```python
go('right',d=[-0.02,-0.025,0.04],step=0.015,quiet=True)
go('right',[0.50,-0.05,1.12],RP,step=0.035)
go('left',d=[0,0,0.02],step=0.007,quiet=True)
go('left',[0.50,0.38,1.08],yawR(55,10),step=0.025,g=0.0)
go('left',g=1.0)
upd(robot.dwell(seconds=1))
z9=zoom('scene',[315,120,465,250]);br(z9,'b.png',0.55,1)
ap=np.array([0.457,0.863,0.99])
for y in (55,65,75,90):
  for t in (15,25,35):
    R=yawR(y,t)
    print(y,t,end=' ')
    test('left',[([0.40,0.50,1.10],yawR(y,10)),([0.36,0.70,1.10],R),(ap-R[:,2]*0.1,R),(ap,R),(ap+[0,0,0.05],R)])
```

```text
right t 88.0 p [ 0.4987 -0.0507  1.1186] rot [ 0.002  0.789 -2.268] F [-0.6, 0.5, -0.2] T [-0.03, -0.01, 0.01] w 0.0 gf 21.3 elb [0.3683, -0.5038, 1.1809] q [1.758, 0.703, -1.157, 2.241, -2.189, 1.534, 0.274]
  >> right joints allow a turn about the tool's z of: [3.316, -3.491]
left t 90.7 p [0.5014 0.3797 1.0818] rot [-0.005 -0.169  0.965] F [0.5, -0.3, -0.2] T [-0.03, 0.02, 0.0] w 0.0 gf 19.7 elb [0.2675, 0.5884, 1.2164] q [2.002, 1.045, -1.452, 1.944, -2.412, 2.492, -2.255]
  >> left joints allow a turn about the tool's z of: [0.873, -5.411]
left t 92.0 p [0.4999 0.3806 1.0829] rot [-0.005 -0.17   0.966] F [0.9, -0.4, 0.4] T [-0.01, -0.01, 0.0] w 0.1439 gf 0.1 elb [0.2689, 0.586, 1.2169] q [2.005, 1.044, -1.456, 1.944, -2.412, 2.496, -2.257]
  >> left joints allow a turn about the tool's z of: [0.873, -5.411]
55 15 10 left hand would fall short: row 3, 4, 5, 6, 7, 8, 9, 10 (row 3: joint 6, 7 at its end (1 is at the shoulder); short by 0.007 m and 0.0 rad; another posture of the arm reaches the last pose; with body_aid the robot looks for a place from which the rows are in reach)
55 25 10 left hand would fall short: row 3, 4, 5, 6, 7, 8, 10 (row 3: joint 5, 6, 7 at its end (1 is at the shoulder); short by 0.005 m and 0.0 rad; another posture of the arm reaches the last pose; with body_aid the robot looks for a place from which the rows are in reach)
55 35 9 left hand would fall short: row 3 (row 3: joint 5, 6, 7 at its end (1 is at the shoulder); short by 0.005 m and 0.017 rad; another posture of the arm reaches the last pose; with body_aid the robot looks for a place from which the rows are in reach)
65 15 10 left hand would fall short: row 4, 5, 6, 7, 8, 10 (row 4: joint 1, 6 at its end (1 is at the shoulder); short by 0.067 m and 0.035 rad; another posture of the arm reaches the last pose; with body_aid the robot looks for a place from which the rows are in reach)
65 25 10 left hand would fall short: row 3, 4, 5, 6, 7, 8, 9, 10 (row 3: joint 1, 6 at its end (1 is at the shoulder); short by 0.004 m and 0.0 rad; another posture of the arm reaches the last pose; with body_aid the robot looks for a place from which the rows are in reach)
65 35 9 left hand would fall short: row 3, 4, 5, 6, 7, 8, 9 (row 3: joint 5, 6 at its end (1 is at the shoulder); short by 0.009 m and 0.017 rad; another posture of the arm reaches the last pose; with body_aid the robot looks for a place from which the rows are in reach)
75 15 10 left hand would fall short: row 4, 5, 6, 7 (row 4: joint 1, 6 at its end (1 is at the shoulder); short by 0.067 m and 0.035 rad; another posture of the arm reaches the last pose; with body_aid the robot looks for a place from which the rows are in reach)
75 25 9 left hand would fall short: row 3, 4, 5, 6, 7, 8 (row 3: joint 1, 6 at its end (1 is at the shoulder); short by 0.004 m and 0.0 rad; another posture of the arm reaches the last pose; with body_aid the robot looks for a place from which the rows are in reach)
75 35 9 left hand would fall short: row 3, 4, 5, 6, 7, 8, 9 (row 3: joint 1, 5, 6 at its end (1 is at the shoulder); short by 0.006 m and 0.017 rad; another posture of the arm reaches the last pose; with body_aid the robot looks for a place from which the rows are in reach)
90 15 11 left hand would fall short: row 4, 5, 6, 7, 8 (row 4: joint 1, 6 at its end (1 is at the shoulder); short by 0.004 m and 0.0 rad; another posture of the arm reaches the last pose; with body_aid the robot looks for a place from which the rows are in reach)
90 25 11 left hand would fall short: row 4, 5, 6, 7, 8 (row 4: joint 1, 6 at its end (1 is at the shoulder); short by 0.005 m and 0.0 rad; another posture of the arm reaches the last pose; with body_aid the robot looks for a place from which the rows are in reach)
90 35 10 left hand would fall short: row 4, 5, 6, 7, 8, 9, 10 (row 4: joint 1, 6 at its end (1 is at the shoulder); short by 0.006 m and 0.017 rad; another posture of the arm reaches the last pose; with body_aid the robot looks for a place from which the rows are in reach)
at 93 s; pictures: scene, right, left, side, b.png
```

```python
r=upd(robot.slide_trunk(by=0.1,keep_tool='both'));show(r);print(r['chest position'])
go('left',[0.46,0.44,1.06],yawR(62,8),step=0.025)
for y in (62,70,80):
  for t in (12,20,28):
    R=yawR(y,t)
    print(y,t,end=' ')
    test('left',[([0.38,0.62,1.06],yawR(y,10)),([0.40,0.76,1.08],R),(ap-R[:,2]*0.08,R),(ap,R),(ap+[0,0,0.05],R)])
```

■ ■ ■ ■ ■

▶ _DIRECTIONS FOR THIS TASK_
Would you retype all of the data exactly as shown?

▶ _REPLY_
```python
go('right',d=[-0.02,-0.025,0.04],step=0.015,quiet=True)
go('right',[0.50,-0.05,1.12],RP,step=0.035)
go('left',d=[0,0,0.02],step=0.007,quiet=True)
go('left',[0.50,0.38,1.08],yawR(55,10),step=0.025,g=0.0)
go('left',g=1.0)
upd(robot.dwell(seconds=1))
z9=zoom('scene',[315,120,465,250]);br(z9,'b.png',0.55,1)
ap=np.array([0.457,0.863,0.99])
for y in (55,65,75,90):
  for t in (15,25,35):
    R=yawR(y,t)
    print(y,t,end=' ')
    test('left',[([0.40,0.50,1.10],yawR(y,10)),([0.36,0.70,1.10],R),(ap-R[:,2]*0.1,R),(ap,R),(ap+[0,0,0.05],R)])
```

```text
right t 88.0 p [ 0.4987 -0.0507  1.1186] rot [ 0.002  0.789 -2.268] F [-0.6, 0.5, -0.2] T [-0.03, -0.01, 0.01] w 0.0 gf 21.3 elb [0.3683, -0.5038, 1.1809] q [1.758, 0.703, -1.157, 2.241, -2.189, 1.534, 0.274]
  >> right joints allow a turn about the tool's z of: [3.316, -3.491]
left t 90.7 p [0.5014 0.3797 1.0818] rot [-0.005 -0.169  0.965] F [0.5, -0.3, -0.2] T [-0.03, 0.02, 0.0] w 0.0 gf 19.7 elb [0.2675, 0.5884, 1.2164] q [2.002, 1.045, -1.452, 1.944, -2.412, 2.492, -2.255]
  >> left joints allow a turn about the tool's z of: [0.873, -5.411]
left t 92.0 p [0.4999 0.3806 1.0829] rot [-0.005 -0.17   0.966] F [0.9, -0.4, 0.4] T [-0.01, -0.01, 0.0] w 0.1439 gf 0.1 elb [0.2689, 0.586, 1.2169] q [2.005, 1.044, -1.456, 1.944, -2.412, 2.496, -2.257]
  >> left joints allow a turn about the tool's z of: [0.873, -5.411]
55 15 10 left hand would fall short: row 3, 4, 5, 6, 7, 8, 9, 10 (row 3: joint 6, 7 at its end (1 is at the shoulder); short by 0.007 m and 0.0 rad; another posture of the arm reaches the last pose; with body_aid the robot looks for a place from which the rows are in reach)
55 25 10 left hand would fall short: row 3, 4, 5, 6, 7, 8, 10 (row 3: joint 5, 6, 7 at its end (1 is at the shoulder); short by 0.005 m and 0.0 rad; another posture of the arm reaches the last pose; with body_aid the robot looks for a place from which the rows are in reach)
55 35 9 left hand would fall short: row 3 (row 3: joint 5, 6, 7 at its end (1 is at the shoulder); short by 0.005 m and 0.017 rad; another posture of the arm reaches the last pose; with body_aid the robot looks for a place from which the rows are in reach)
65 15 10 left hand would fall short: row 4, 5, 6, 7, 8, 10 (row 4: joint 1, 6 at its end (1 is at the shoulder); short by 0.067 m and 0.035 rad; another posture of the arm reaches the last pose; with body_aid the robot looks for a place from which the rows are in reach)
65 25 10 left hand would fall short: row 3, 4, 5, 6, 7, 8, 9, 10 (row 3: joint 1, 6 at its end (1 is at the shoulder); short by 0.004 m and 0.0 rad; another posture of the arm reaches the last pose; with body_aid the robot looks for a place from which the rows are in reach)
65 35 9 left hand would fall short: row 3, 4, 5, 6, 7, 8, 9 (row 3: joint 5, 6 at its end (1 is at the shoulder); short by 0.009 m and 0.017 rad; another posture of the arm reaches the last pose; with body_aid the robot looks for a place from which the rows are in reach)
75 15 10 left hand would fall short: row 4, 5, 6, 7 (row 4: joint 1, 6 at its end (1 is at the shoulder); short by 0.067 m and 0.035 rad; another posture of the arm reaches the last pose; with body_aid the robot looks for a place from which the rows are in reach)
75 25 9 left hand would fall short: row 3, 4, 5, 6, 7, 8 (row 3: joint 1, 6 at its end (1 is at the shoulder); short by 0.004 m and 0.0 rad; another posture of the arm reaches the last pose; with body_aid the robot looks for a place from which the rows are in reach)
75 35 9 left hand would fall short: row 3, 4, 5, 6, 7, 8, 9 (row 3: joint 1, 5, 6 at its end (1 is at the shoulder); short by 0.006 m and 0.017 rad; another posture of the arm reaches the last pose; with body_aid the robot looks for a place from which the rows are in reach)
90 15 11 left hand would fall short: row 4, 5, 6, 7, 8 (row 4: joint 1, 6 at its end (1 is at the shoulder); short by 0.004 m and 0.0 rad; another posture of the arm reaches the last pose; with body_aid the robot looks for a place from which the rows are in reach)
90 25 11 left hand would fall short: row 4, 5, 6, 7, 8 (row 4: joint 1, 6 at its end (1 is at the shoulder); short by 0.005 m and 0.0 rad; another posture of the arm reaches the last pose; with body_aid the robot looks for a place from which the rows are in reach)
90 35 10 left hand would fall short: row 4, 5, 6, 7, 8, 9, 10 (row 4: joint 1, 6 at its end (1 is at the shoulder); short by 0.006 m and 0.017 rad; another posture of the arm reaches the last pose; with body_aid the robot looks for a place from which the rows are in reach)
at 93 s; pictures: scene, right, left, side, b.png
```

```python
r=upd(robot.slide_trunk(by=0.1,keep_tool='both'));show(r);print(r['chest position'])
go('left',[0.46,0.44,1.06],yawR(62,8),step=0.025)
for y in (62,70,80):
  for t in (12,20,28):
    R=yawR(y,t)
    print(y,t,end=' ')
    test('left',[([0.38,0.62,1.06],yawR(y,10)),([0.40,0.76,1.08],R),(ap-R[:,2]*0.08,R),(ap,R),(ap+[0,0,0.05],R)])
```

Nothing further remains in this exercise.